The flight crew comprised a captain and a first officer. A check pilot seated behind the pilots was evaluating instrument flight rules (IFR) proficiency. The pilots were licensed and certified for the first officer’s flight as part of a pilot proficiency check (PPC) and under existing regulations.

The first officer was at the controls. Before employment with Propair, the first officer had been an instructor on the ground and on simulators with Bombardier. During service with Bombardier, a recurring simulator drill involved reproducing a runway incursion with a second aircraft during take-off. The purpose of the exercise was to teach the trainee pilot to notice and quickly react to the unauthorized presence of an aircraft on the runway.

The first officer did not notice SKV7516 at the time that PRO104 began its take-off run. The first officer saw SKV7516 as the latter was about to advance onto the runway. The circumstances of the runway incursion were similar to the scenario reproduced in the simulator. The first officer immediately rejected the take-off. The captain was busy monitoring the engine parameters and anemometer, and did not see SKV7516. The check pilot could not see the other aircraft.

Visual scanning technique

The human field of vision includes foveal and peripheral vision. Foveal vision is in the centre of the field of vision and is relatively small. It provides visual acuity or, in other words, the perception of details. Outside of this central, cone-shaped area of vision, details are not perceived. Peripheral vision is mainly characterized by the ability to detect movement and changes in luminosity.
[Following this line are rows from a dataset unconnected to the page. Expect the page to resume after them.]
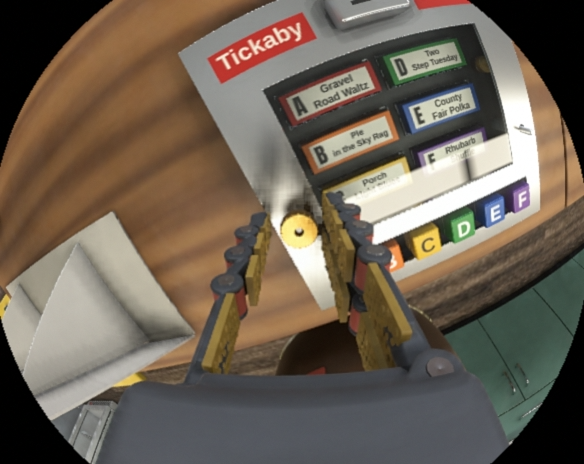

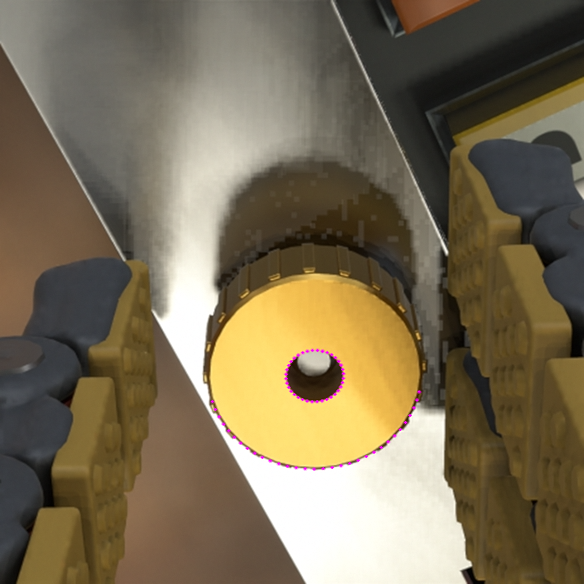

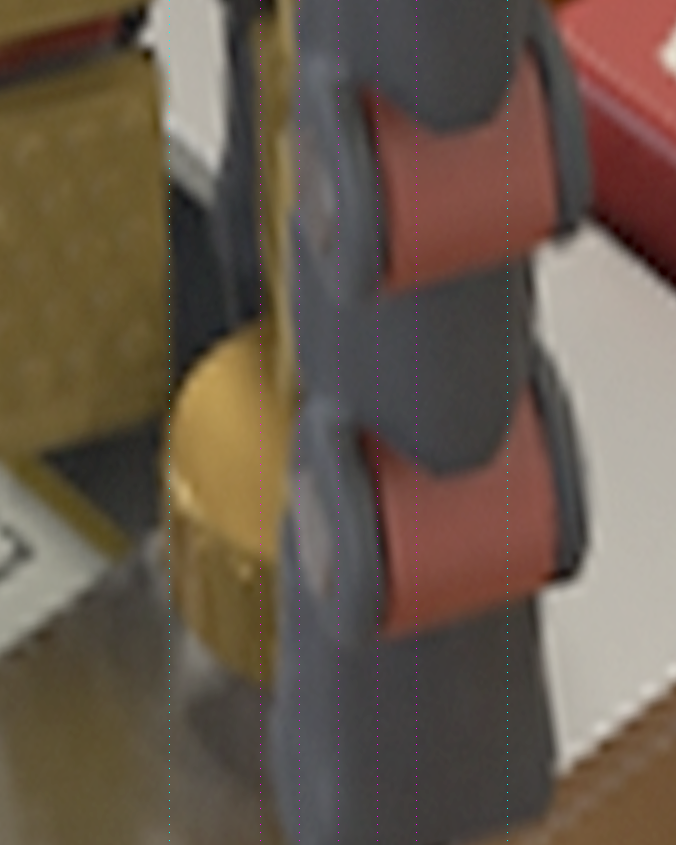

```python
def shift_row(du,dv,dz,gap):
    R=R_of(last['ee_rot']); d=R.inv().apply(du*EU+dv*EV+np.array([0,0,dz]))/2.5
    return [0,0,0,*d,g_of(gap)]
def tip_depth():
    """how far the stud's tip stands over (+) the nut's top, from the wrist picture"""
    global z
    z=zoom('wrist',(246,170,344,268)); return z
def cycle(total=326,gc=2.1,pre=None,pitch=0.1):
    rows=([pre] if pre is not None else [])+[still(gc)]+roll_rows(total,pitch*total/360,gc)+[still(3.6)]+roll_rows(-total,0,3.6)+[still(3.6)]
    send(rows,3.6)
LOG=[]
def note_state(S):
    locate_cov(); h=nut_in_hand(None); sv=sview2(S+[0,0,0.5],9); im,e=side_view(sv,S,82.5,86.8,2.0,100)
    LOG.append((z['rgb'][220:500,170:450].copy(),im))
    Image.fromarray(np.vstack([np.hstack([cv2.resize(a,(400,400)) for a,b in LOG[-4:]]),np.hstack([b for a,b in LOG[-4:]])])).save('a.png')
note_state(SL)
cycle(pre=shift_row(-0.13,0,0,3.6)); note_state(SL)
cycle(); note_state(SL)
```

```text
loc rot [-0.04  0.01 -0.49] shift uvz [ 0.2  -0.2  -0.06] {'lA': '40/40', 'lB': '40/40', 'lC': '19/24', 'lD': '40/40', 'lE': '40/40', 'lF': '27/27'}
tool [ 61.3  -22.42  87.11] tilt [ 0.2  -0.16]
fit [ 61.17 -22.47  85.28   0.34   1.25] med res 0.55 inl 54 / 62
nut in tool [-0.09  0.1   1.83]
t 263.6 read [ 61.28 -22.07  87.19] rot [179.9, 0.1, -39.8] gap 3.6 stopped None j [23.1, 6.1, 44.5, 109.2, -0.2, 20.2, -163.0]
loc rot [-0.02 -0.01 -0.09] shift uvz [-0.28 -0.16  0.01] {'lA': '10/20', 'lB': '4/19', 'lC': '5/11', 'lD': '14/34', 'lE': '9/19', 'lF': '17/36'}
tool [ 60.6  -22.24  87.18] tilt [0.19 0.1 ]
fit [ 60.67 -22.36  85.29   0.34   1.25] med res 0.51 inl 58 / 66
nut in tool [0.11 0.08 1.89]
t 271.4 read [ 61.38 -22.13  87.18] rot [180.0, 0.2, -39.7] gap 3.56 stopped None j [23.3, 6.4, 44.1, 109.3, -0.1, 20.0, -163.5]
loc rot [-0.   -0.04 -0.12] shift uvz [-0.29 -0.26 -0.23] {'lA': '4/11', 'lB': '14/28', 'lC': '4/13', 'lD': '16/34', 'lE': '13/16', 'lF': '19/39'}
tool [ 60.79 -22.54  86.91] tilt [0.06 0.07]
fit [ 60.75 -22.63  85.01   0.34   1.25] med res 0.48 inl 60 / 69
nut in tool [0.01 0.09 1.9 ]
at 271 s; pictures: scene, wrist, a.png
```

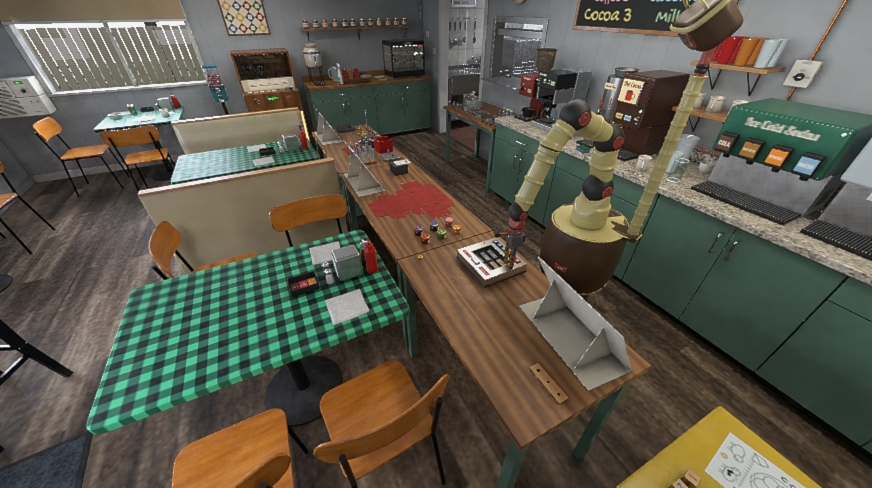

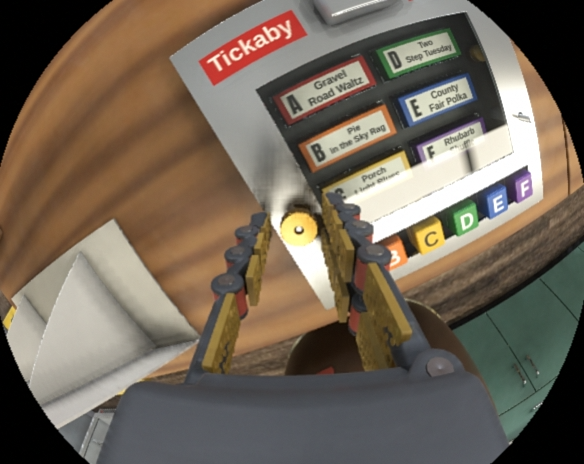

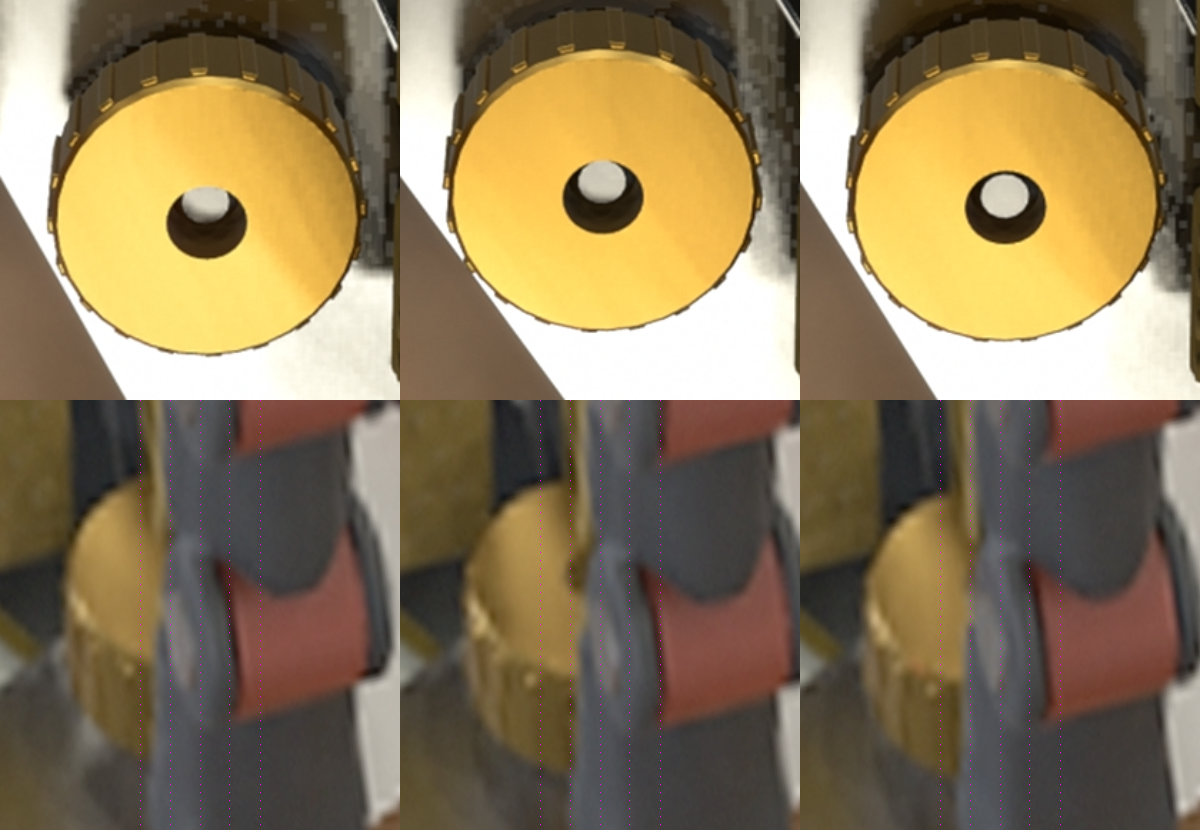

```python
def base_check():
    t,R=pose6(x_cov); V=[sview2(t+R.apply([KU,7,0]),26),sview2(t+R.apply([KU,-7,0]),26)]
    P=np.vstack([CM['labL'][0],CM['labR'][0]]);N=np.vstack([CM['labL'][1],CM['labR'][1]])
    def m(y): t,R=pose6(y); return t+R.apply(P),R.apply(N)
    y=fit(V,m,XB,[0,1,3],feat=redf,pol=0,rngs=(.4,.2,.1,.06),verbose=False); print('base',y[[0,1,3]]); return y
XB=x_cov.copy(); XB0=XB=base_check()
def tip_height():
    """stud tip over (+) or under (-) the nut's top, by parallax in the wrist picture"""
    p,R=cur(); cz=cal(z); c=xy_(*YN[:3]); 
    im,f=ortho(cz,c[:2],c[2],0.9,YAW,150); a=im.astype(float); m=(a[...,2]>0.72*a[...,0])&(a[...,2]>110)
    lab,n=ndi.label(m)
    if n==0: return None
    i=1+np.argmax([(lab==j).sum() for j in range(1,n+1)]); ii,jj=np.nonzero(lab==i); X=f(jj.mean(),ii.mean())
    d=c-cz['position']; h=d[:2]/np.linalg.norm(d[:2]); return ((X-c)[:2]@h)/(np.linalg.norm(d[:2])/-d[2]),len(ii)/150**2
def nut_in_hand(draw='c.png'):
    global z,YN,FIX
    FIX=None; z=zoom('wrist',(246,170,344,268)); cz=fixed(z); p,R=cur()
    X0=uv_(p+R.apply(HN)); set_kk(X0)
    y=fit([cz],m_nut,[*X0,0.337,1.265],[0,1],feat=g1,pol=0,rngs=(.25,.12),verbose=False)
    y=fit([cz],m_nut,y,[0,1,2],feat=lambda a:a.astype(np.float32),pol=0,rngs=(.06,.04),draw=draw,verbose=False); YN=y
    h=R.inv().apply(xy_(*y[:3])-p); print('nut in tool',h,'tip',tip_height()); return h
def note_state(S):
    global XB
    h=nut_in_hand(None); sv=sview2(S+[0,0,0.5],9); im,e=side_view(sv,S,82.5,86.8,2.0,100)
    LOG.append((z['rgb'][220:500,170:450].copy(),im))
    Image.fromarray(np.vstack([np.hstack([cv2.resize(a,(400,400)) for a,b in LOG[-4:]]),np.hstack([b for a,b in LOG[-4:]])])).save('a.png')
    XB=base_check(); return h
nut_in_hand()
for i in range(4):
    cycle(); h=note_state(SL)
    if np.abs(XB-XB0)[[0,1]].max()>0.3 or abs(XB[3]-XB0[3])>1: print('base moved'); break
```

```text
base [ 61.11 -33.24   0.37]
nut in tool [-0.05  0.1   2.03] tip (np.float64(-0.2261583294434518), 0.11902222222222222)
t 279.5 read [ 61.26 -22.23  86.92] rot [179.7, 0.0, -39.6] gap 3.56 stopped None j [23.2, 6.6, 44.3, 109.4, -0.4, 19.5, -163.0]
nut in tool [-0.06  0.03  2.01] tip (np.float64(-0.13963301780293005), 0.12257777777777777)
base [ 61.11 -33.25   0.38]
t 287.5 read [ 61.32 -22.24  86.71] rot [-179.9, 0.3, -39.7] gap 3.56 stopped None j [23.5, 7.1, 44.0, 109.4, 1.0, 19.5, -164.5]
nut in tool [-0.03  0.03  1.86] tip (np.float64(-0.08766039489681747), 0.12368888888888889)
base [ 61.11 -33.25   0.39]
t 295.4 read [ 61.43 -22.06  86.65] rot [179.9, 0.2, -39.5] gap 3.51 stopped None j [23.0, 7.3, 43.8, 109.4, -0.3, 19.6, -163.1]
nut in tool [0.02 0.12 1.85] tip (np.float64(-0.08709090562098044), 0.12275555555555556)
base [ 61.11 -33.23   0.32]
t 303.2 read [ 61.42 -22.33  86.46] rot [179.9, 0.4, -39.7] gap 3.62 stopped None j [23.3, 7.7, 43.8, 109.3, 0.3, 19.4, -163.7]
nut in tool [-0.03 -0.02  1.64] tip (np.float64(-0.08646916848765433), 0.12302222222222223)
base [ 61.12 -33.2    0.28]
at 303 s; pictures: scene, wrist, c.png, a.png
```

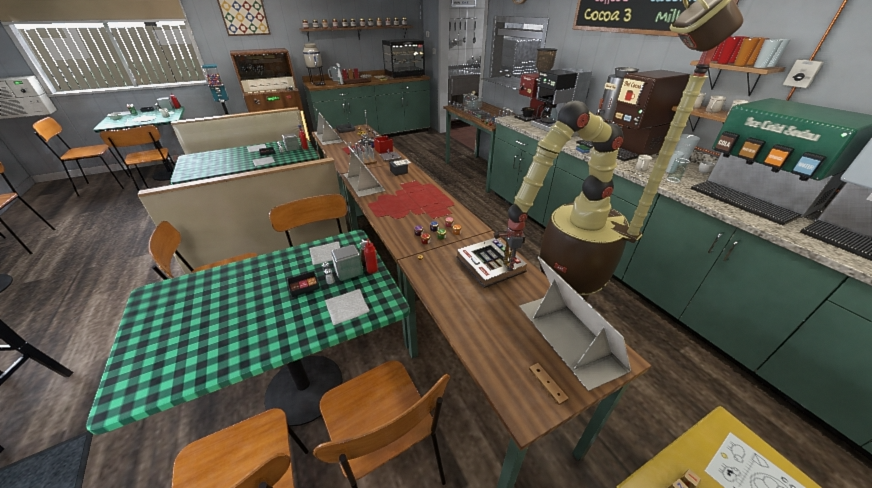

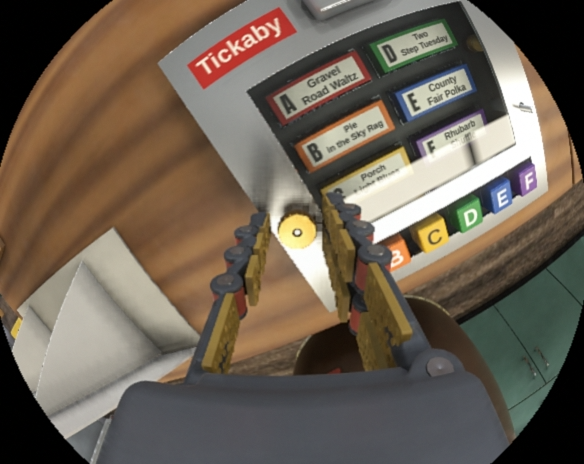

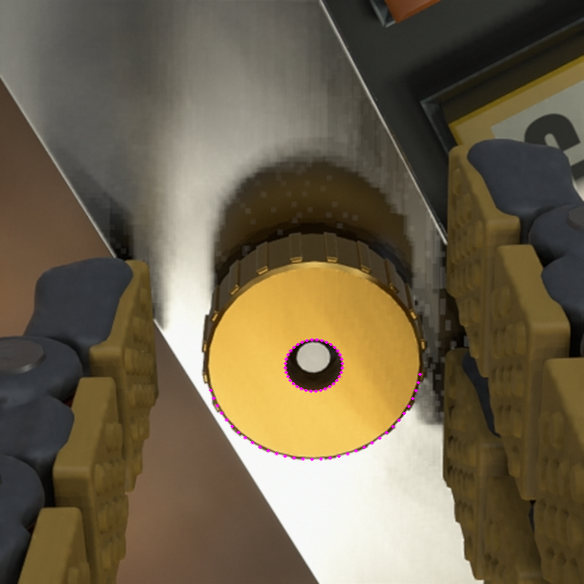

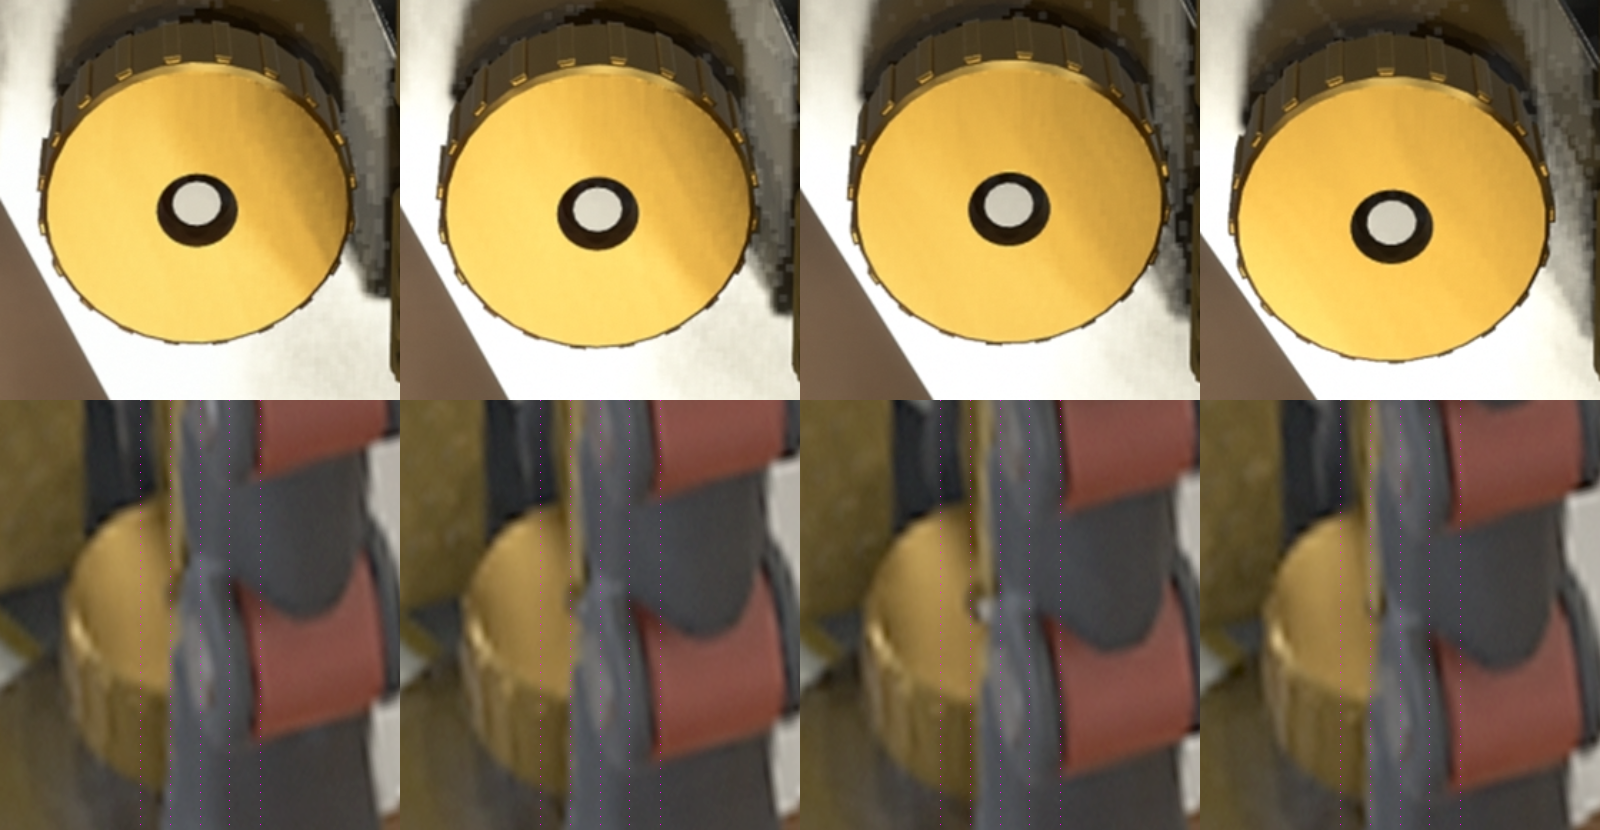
Detecting the presence of a distant aircraft normally requires foveal vision, given the size of the object, which is why visual scanning is needed to bring foveal vision into the entire field of vision. Focusing the eye is also critical in detecting an object. The eye requires 1 or 2 seconds to refocus. Consequently, the scanning technique must involve focusing a number of times in sequence in order to detect objects. Continuous scanning without focusing results in blurred vision.

The block method is the visual scanning method recommended in the industry, which involves dividing the field of vision into several sections. Scanning each block separately allows the eye to focus so that it can detect details in the centre and objects in motion on the periphery. Scanning can be conducted from left to right, from right to left, or from the centre. Visual scanning can be performed in flight or on the ground.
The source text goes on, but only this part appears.